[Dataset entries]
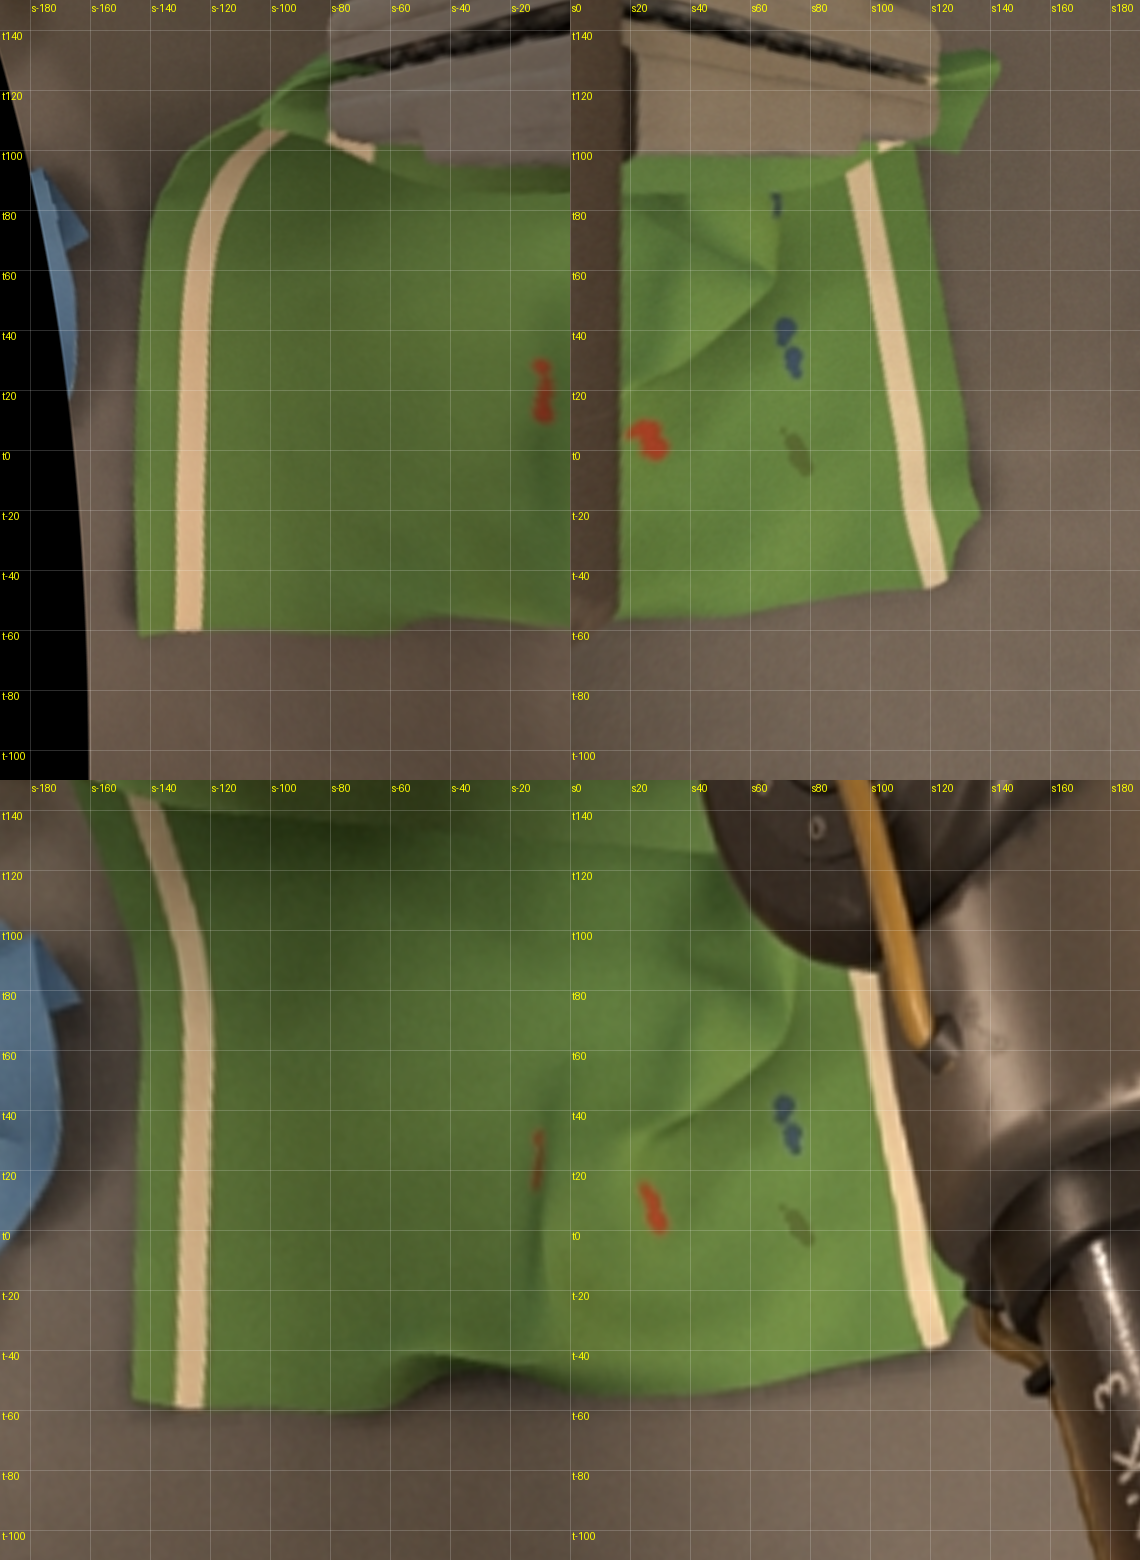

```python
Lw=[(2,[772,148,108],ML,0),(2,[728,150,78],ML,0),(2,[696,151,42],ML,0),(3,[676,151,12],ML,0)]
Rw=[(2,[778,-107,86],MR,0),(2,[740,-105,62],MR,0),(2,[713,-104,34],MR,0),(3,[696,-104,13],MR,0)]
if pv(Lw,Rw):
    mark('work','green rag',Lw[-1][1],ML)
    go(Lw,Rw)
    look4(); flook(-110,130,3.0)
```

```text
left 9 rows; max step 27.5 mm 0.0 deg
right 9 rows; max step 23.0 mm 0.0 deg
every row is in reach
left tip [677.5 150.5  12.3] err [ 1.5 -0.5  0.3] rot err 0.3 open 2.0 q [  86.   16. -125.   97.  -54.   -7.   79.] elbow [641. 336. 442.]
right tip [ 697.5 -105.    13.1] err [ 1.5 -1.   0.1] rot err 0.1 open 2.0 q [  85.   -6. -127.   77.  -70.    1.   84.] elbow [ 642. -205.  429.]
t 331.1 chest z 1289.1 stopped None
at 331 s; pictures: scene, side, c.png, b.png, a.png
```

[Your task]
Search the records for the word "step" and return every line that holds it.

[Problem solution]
left 9 rows; max step 27.5 mm 0.0 deg
right 9 rows; max step 23.0 mm 0.0 deg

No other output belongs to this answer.